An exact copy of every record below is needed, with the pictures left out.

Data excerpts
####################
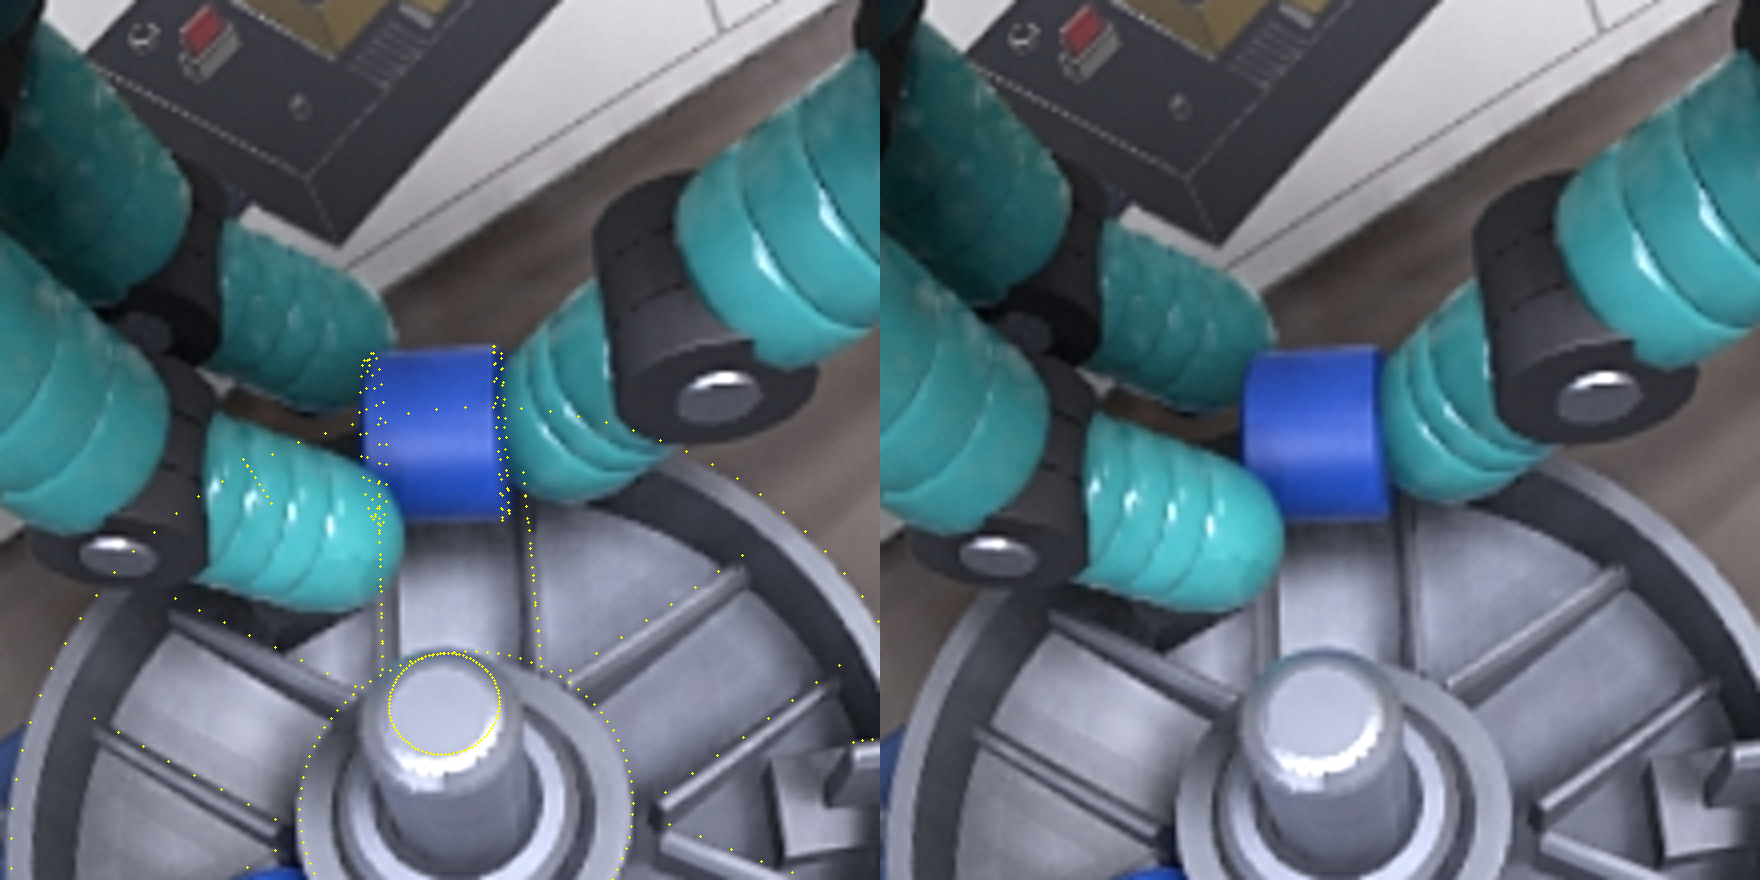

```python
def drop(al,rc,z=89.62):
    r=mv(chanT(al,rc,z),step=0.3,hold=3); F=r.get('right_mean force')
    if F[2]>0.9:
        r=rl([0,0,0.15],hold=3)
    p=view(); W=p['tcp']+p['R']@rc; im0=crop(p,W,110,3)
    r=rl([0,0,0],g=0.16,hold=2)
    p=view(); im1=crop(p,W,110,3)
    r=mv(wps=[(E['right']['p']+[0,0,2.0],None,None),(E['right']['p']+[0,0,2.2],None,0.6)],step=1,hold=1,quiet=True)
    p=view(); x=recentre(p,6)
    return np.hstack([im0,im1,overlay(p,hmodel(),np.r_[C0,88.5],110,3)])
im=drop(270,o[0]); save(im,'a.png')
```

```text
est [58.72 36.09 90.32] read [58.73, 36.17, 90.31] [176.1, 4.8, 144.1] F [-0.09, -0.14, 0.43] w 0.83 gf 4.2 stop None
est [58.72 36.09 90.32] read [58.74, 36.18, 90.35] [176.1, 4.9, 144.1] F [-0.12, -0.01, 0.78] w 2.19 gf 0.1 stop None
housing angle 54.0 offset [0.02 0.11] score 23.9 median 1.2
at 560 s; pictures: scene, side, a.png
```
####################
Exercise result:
```python
def drop(al,rc,z=89.62):
    r=mv(chanT(al,rc,z),step=0.3,hold=3); F=r.get('right_mean force')
    if F[2]>0.9:
        r=rl([0,0,0.15],hold=3)
    p=view(); W=p['tcp']+p['R']@rc; im0=crop(p,W,110,3)
    r=rl([0,0,0],g=0.16,hold=2)
    p=view(); im1=crop(p,W,110,3)
    r=mv(wps=[(E['right']['p']+[0,0,2.0],None,None),(E['right']['p']+[0,0,2.2],None,0.6)],step=1,hold=1,quiet=True)
    p=view(); x=recentre(p,6)
    return np.hstack([im0,im1,overlay(p,hmodel(),np.r_[C0,88.5],110,3)])
im=drop(270,o[0]); save(im,'a.png')
```

```text
est [58.72 36.09 90.32] read [58.73, 36.17, 90.31] [176.1, 4.8, 144.1] F [-0.09, -0.14, 0.43] w 0.83 gf 4.2 stop None
est [58.72 36.09 90.32] read [58.74, 36.18, 90.35] [176.1, 4.9, 144.1] F [-0.12, -0.01, 0.78] w 2.19 gf 0.1 stop None
housing angle 54.0 offset [0.02 0.11] score 23.9 median 1.2
at 560 s; pictures: scene, side, a.png
```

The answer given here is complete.